Urs Heinz Aerni (links) und Hanspeter Müller-Drossaart nehmen in Amsteg den Witz als literarische Gattung unter die Lupe.

Bild: PD

Der Schauspieler Hanspeter Müller-Drossaart sowie der freie Journalist, Autor und Moderator Urs Heinz Aerni setzen sich am 18. Oktober im Hotel Stern und Post in Amsteg mit dem Witz als literarische Gattung auseinander. «Der Witz ist nicht nur Unterhaltung, er bedingt auch ein Vorwissen», so Hanspeter Müller-Drossaart. Etwa über bekannte Politiker oder Skandalgeschichten. Witze würden Ängste, Vorurteile, Klischees und Tabuthemen thematisieren. Sie behandeln gesellschaftliche Minderheiten, menschliche Schwächen oder Stereotypen wie «der langsame Berner», der «arrogante Zürcher», «der schlaue Urner», «der belehrende Deutsche» oder «die stolzen Franzosen.» Witze lassen sich in zahlreiche Kategorien unterteilen wie Beamten-, Politiker-, Jäger-, Pfarrer- oder Mantawitze.

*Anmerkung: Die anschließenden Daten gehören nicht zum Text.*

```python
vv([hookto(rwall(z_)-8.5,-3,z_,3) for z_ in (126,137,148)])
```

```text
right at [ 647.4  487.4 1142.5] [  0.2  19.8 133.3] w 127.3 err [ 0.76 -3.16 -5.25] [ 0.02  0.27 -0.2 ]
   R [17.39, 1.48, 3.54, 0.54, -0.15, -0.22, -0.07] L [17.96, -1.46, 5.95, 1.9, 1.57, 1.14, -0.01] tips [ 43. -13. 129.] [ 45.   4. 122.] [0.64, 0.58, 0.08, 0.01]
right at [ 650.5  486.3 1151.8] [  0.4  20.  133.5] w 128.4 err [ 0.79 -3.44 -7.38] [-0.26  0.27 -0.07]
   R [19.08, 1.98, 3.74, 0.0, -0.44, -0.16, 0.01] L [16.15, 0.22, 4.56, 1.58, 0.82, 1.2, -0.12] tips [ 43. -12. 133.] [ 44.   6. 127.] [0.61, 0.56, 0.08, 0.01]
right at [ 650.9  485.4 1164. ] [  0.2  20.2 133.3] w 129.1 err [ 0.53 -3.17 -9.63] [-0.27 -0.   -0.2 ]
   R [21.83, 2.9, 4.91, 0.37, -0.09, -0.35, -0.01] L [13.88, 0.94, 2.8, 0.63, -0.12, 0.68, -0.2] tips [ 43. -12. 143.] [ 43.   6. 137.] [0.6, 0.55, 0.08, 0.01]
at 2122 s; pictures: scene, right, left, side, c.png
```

Hanspeter Müller-Drossaart und Urs Heinz Aerni sind jedoch überzeugt, dass im Witz aber mehr drinsteckt als oberflächliche Unterhaltung: «Wir reden von Krimi, Essay, Kolumne, Erzählung oder Novelle, aber nie vom Witz, der kürzesten Erzählform mit Ausgangslage, Plot, Figuren und Final.» Die unvorhersehbare, überraschende Wendung, sei der Kern eines Witzes.

Gegenstand von Forschungsprojekten

Der Psychoanalytiker Sigmund Freud (1856 bis 1939) veröffentlichte unter dem Titel «Der Witz und seine Bedeutung für das Unterbewusste» eine der grössten Witzsammlungen seiner Zeit. Für Freud waren neben dem Traum der Witz ein Zugang zu den unbewussten Quellen des Individuums. Heute ist der Witz Untersuchungsobjekt der Sprachwissenschaft der Volkskunde oder, auf der literarischen Ebene, des Duos Mülller-Aerni. Im Februar 2020 gastierten die beiden mit diesem Programm in der Regionalbibliothek Affoltern. Etwas irritierend an dem Abend: Müller-Drossaart und Urs Heinz Aerni tönten immer wieder einen Witz an. Irgendwie muss es um ein Aromat gehen. Diesen Witz wollten sie aber erst bei ihrem nächsten Auftritt in Amsteg bekanntgeben. Man sei gespannt.

Die Veranstaltung findet am Sonntag, 18. Oktober, 17 Uhr, im Hotel Stern und Post in Amsteg statt. Da die Platzzahl beschränkt ist, wird gebeten, sich vorher anzumelden unter 0418840101. Der Eintritt kostet 20 Franken.